If atmospheric carbon dioxide (CO2) is included in the calculation, it might account for about 7.5% of reported average global temperature (AGT) change. If CO2 has that much influence, then the calculated ocean surface temperature effect decreases to about 40.1% and sunspot influence decreases to about 52.4%, but accuracy increases an insignificant amount to 89.91%. This miniscule increase in accuracy indicates that CO2 change probably has substantially less than even 7.5% influence on average global temperature change.
Ocean oscillations
Some ocean cycles have been named according to the particular area of the oceans where they occur. Names such as PDO (Pacific Decadal Oscillation), ENSO (el Nino Southern Oscillation), and AMO (Atlantic Multidecadal Oscillation) may be familiar. They report the temperature of the water surface while the average temperature of the bulk water that is participating in the oscillation can not significantly change so quickly because of its high thermal capacitance 5.

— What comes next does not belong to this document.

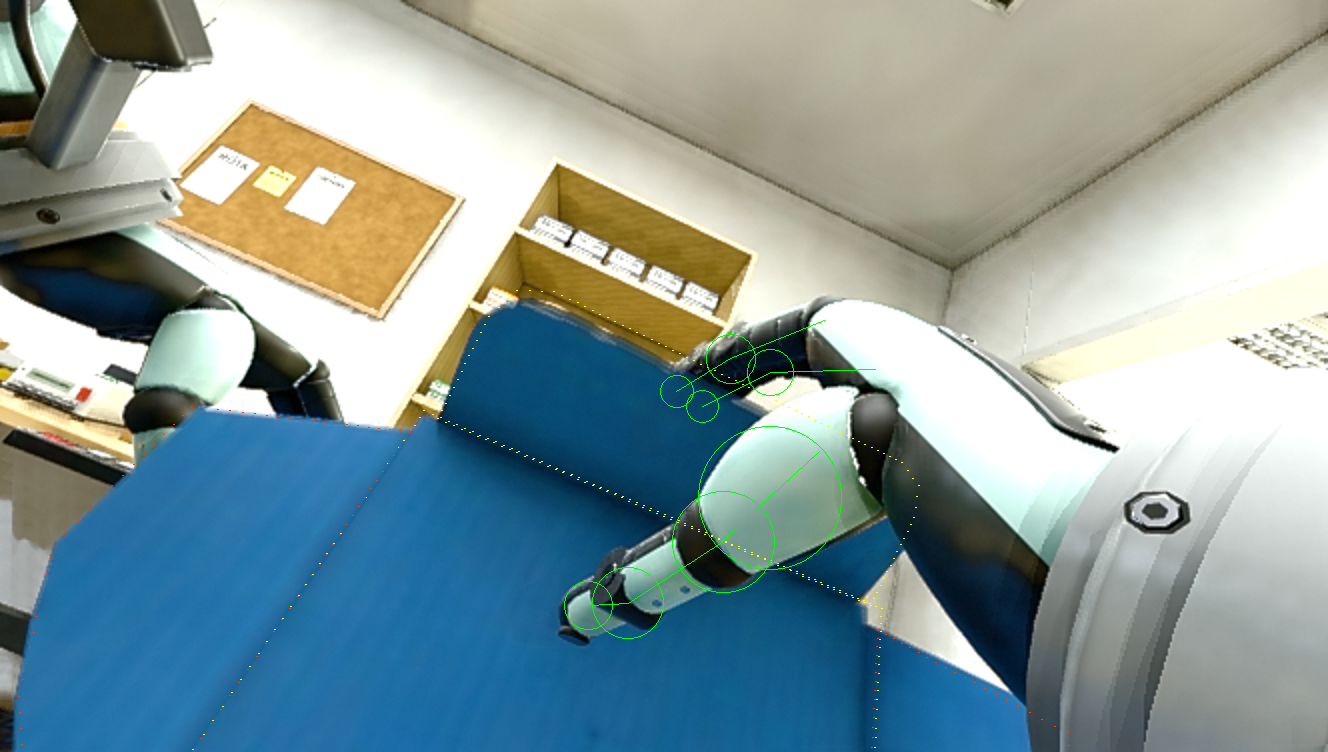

This high thermal capacitance absolutely prohibits the reported rapid (year-to-year) AGT fluctuations as a result of any credible forcing. According to one assessment 5, the time constant is about 5 years. A possible explanation is that the reported rapid fluctuations may be stochastic artifacts of the process that has been used to determine AGT. A simple calculation shows the standard deviation of the reported measurements to be about ±0.1 °K with respect to the trend. The temperature fluctuations of the bulk volume near the surface of the planet are more closely represented by the fluctuations in the trend. The trend is a better indicator of the change in global energy; which is the difference between energy received and energy radiated.
There is some average surface temperature oscillation that accounts for all of the oceans considered together of which the named oscillations are participants. Studies 1,2,3,4 of the primary contributor (the PDO) to this planet-wide oscillation have been done which identify the period of this oscillation to be in the range of 50-70 years. One of these studies considered data from as far back as 1000 years.
Complex phase relations between the various local cycles cause the effective over-all oscillation to vary in magnitude over the centuries. In the present assessment, the period of the planet-wide oscillation, since before 1900, has been found to be about 64 years with a magnitude of about ± 1/5 °K. The most recent calculated trend peak was in 2005.
Sunspot number time-integral
Sunspots have been suspected as being associated with climate change for a long time. Sunspot numbers are recorded as solar cycles which have been considered by others for magnitude or for time factors with poor success when trying to correlate with AGT trends.
A low but broad solar cycle may have just as much cumulative influence on AGT as a high but brief one. Both magnitude and duration are accounted for by using the time-integral of sunspot numbers. Much of the temperature decline of the Little Ice Age and over half of the AGT rise of the 20th century are accounted for by the time-integral of sunspot numbers with an appropriate proxy factor. Of course, the time-integral of increase must be reduced by the time-integral of energy radiated from the planet; which varies with the fourth power of its absolute temperature. Note that the first law of thermodynamics, conservation of energy, has been applied here.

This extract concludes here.